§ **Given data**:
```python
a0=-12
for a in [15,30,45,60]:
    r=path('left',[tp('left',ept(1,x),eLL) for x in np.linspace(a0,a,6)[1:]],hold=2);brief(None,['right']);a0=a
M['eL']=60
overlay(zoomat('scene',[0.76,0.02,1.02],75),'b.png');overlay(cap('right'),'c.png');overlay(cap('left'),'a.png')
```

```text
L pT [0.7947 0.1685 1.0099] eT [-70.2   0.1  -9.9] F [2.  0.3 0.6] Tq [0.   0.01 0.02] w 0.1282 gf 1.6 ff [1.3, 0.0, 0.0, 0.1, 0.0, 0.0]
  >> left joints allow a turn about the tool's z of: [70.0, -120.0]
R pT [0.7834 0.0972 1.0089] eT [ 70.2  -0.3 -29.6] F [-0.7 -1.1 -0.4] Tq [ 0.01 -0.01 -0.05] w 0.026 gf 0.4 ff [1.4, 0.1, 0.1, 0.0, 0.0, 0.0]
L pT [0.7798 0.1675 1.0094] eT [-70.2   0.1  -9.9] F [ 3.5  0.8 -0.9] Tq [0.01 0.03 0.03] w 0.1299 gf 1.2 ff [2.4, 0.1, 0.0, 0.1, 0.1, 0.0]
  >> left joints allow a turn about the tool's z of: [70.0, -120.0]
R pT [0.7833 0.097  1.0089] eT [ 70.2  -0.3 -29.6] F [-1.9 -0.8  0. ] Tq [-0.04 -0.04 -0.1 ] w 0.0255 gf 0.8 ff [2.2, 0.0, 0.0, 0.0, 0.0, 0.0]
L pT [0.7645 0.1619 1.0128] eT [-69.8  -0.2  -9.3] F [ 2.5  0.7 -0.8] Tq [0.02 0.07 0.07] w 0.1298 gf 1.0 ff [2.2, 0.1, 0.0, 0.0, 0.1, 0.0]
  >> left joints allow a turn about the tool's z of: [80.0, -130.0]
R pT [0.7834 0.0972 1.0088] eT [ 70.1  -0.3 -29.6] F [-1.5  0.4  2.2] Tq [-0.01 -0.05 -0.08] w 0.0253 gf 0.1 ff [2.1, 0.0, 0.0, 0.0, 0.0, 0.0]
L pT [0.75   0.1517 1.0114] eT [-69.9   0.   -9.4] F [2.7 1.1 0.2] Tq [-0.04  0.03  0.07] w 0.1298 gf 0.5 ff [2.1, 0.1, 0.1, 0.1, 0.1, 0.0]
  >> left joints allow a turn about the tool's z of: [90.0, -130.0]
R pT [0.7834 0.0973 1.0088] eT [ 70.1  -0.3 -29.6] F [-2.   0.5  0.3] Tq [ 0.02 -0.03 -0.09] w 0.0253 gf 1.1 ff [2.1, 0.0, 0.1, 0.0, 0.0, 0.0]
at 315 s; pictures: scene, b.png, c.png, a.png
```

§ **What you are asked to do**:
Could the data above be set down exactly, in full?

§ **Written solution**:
```python
a0=-12
for a in [15,30,45,60]:
    r=path('left',[tp('left',ept(1,x),eLL) for x in np.linspace(a0,a,6)[1:]],hold=2);brief(None,['right']);a0=a
M['eL']=60
overlay(zoomat('scene',[0.76,0.02,1.02],75),'b.png');overlay(cap('right'),'c.png');overlay(cap('left'),'a.png')
```

```text
L pT [0.7947 0.1685 1.0099] eT [-70.2   0.1  -9.9] F [2.  0.3 0.6] Tq [0.   0.01 0.02] w 0.1282 gf 1.6 ff [1.3, 0.0, 0.0, 0.1, 0.0, 0.0]
  >> left joints allow a turn about the tool's z of: [70.0, -120.0]
R pT [0.7834 0.0972 1.0089] eT [ 70.2  -0.3 -29.6] F [-0.7 -1.1 -0.4] Tq [ 0.01 -0.01 -0.05] w 0.026 gf 0.4 ff [1.4, 0.1, 0.1, 0.0, 0.0, 0.0]
L pT [0.7798 0.1675 1.0094] eT [-70.2   0.1  -9.9] F [ 3.5  0.8 -0.9] Tq [0.01 0.03 0.03] w 0.1299 gf 1.2 ff [2.4, 0.1, 0.0, 0.1, 0.1, 0.0]
  >> left joints allow a turn about the tool's z of: [70.0, -120.0]
R pT [0.7833 0.097  1.0089] eT [ 70.2  -0.3 -29.6] F [-1.9 -0.8  0. ] Tq [-0.04 -0.04 -0.1 ] w 0.0255 gf 0.8 ff [2.2, 0.0, 0.0, 0.0, 0.0, 0.0]
L pT [0.7645 0.1619 1.0128] eT [-69.8  -0.2  -9.3] F [ 2.5  0.7 -0.8] Tq [0.02 0.07 0.07] w 0.1298 gf 1.0 ff [2.2, 0.1, 0.0, 0.0, 0.1, 0.0]
  >> left joints allow a turn about the tool's z of: [80.0, -130.0]
R pT [0.7834 0.0972 1.0088] eT [ 70.1  -0.3 -29.6] F [-1.5  0.4  2.2] Tq [-0.01 -0.05 -0.08] w 0.0253 gf 0.1 ff [2.1, 0.0, 0.0, 0.0, 0.0, 0.0]
L pT [0.75   0.1517 1.0114] eT [-69.9   0.   -9.4] F [2.7 1.1 0.2] Tq [-0.04  0.03  0.07] w 0.1298 gf 0.5 ff [2.1, 0.1, 0.1, 0.1, 0.1, 0.0]
  >> left joints allow a turn about the tool's z of: [90.0, -130.0]
R pT [0.7834 0.0973 1.0088] eT [ 70.1  -0.3 -29.6] F [-2.   0.5  0.3] Tq [ 0.02 -0.03 -0.09] w 0.0253 gf 1.1 ff [2.1, 0.0, 0.1, 0.0, 0.0, 0.0]
at 315 s; pictures: scene, b.png, c.png, a.png
```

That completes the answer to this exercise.